They cannot all be rare Jordans.
Ever since His Airness bestowed upon the sneaker world one of the most iconic pairs of shoes ever made, hundreds, if not thousands of athletes, celebrities and personalities have tried to cash in on the sneaker hype.
Some, like Lebron’s brand and Yeezy’s, actually managed a lot of success, but others were just awful, either due to bad timing, an awful release strategy or just a terrible product.
Here are some of the worst sneaker releases of all time.
Nike Air Force 1 Evo Moment #37
Here is one of the best examples of how timing can completely ruin a sneaker release, which is sort of ironic given how a truly iconic moment of expert timing is the very reason they exist.
For people who do not know much about eSports, Evo Moment #37 was the moment when legendary fighting game player Daigo Umehara made 17 split-second parries in a row against fellow legend Justin Wong at the Evolution 2004 fighting game tournament.
By 2019, eSports had left somewhat dingy convention halls and had become some of the largest spectator sports around, and Nike decided to commemorate not only this but several other famous moments in Evo history with a really cool-looking shoe.
The problem was timing; the sneakers were set to drop in Summer 2020 around the time of the Evolution Championship Series, but due to a wave of abuse allegations as well as the Covid-19 pandemic, the shoes were quietly released with no hype.

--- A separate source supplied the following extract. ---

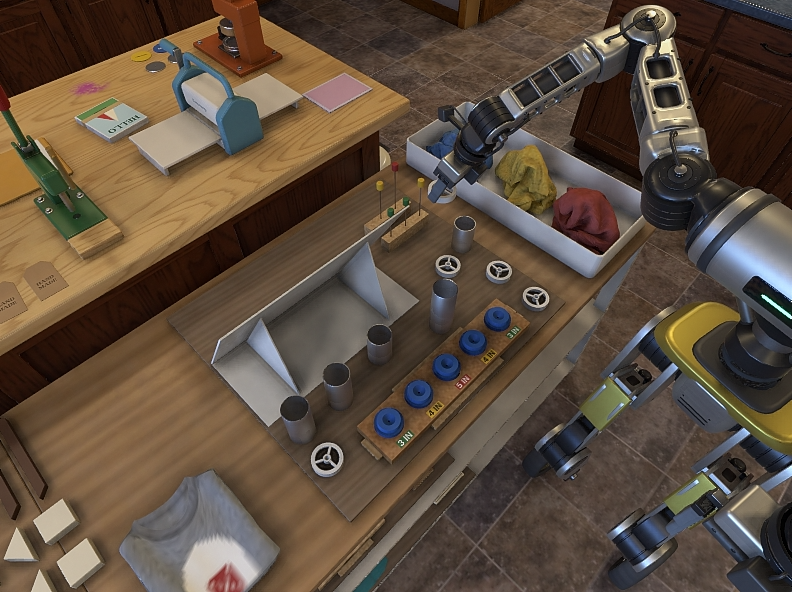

Endorsed by Kim Kardashian and advertised as an easy way to tone thigh muscles, the Shape-Ups were not only hideous and exceptionally uncomfortable due to the unstable sole but managed to cause serious back and pelvis injuries during use.

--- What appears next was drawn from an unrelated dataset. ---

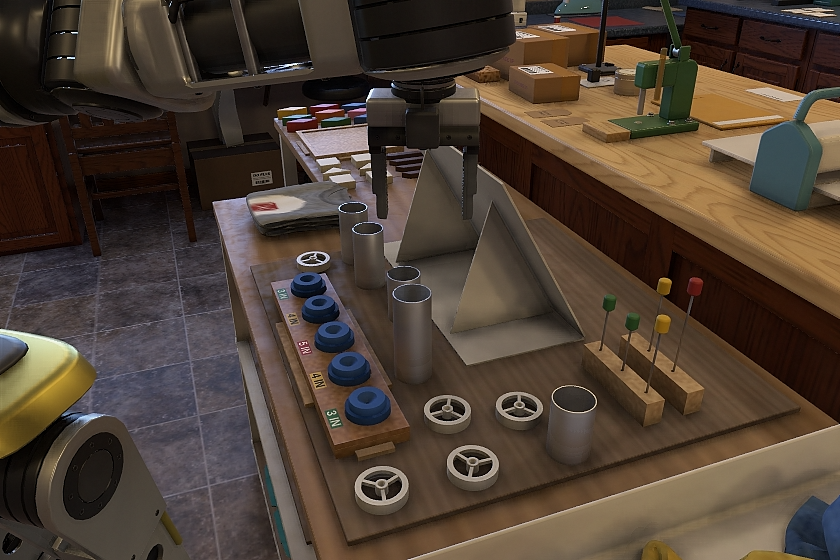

So bad were Sketchers’ advertising lies that a class action lawsuit was settled for $40m and it is to this day one of the worst examples of false advertising, and not just in the fitness world.
Adidas Kobe 2
A sneaker so bad it may have ended one of the biggest endorsement deals in sports history, Adidas were certainly bold in the design of their bulky space-age sneakers, allegedly even basing it on the bizarre dated design of the Audi TT.
The Kobe 2, however, was hated by the late Kobe Bryant, who opted for the Kobe 1 during the 2001 NBA Finals run and left for rivals Nike as soon as he could buy himself out of his contract.
It is impossible to talk about bad sneaker releases without discussing the gloriously awful Sprewell Spinners, a shoe with a little spinning rim designed for people who loved Pimp My Ride.
It was a mix of a fairly awful idea, relatively poor timing due to Latrell Sprewell’s impending retirement and overall poor play, but they have endured in the minds of sneakerheads just as a reflection of how wild shoe design could get.
Nike Air Force 1 Invisible Woman
The early 2000s loved translucent plastic and see-through electronics. Nike, capitalising on both this and the impending release of the atrocious Fantastic Four movies, released a range of sneakers inspired by the superhero team.
The Invisible Woman one is by far the worst, as the see-through toe box would not really be see-through for very long until dust, dirt or sweaty fog would mist up the front.